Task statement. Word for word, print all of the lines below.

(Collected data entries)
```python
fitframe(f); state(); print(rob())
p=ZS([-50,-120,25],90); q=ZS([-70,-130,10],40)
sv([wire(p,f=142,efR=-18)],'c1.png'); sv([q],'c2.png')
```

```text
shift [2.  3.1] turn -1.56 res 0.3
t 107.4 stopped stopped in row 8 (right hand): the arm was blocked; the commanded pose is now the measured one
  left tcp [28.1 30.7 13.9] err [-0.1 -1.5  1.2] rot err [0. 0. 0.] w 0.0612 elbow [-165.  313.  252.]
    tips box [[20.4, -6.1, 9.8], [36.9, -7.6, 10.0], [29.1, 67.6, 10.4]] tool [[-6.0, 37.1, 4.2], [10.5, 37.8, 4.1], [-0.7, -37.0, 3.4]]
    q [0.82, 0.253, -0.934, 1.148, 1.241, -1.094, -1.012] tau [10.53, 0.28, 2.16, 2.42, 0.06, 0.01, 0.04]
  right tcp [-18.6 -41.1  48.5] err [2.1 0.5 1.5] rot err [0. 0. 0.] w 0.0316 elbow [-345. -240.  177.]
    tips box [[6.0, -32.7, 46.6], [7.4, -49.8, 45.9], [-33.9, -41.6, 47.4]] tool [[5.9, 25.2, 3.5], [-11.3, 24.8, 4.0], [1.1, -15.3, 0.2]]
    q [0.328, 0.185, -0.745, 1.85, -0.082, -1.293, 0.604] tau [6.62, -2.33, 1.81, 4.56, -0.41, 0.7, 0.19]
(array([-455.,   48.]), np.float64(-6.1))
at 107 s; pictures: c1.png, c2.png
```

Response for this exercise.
```python
fitframe(f); state(); print(rob())
p=ZS([-50,-120,25],90); q=ZS([-70,-130,10],40)
sv([wire(p,f=142,efR=-18)],'c1.png'); sv([q],'c2.png')
```

```text
shift [2.  3.1] turn -1.56 res 0.3
t 107.4 stopped stopped in row 8 (right hand): the arm was blocked; the commanded pose is now the measured one
  left tcp [28.1 30.7 13.9] err [-0.1 -1.5  1.2] rot err [0. 0. 0.] w 0.0612 elbow [-165.  313.  252.]
    tips box [[20.4, -6.1, 9.8], [36.9, -7.6, 10.0], [29.1, 67.6, 10.4]] tool [[-6.0, 37.1, 4.2], [10.5, 37.8, 4.1], [-0.7, -37.0, 3.4]]
    q [0.82, 0.253, -0.934, 1.148, 1.241, -1.094, -1.012] tau [10.53, 0.28, 2.16, 2.42, 0.06, 0.01, 0.04]
  right tcp [-18.6 -41.1  48.5] err [2.1 0.5 1.5] rot err [0. 0. 0.] w 0.0316 elbow [-345. -240.  177.]
    tips box [[6.0, -32.7, 46.6], [7.4, -49.8, 45.9], [-33.9, -41.6, 47.4]] tool [[5.9, 25.2, 3.5], [-11.3, 24.8, 4.0], [1.1, -15.3, 0.2]]
    q [0.328, 0.185, -0.745, 1.85, -0.082, -1.293, 0.604] tau [6.62, -2.33, 1.81, 4.56, -0.41, 0.7, 0.19]
(array([-455.,   48.]), np.float64(-6.1))
at 107 s; pictures: c1.png, c2.png
```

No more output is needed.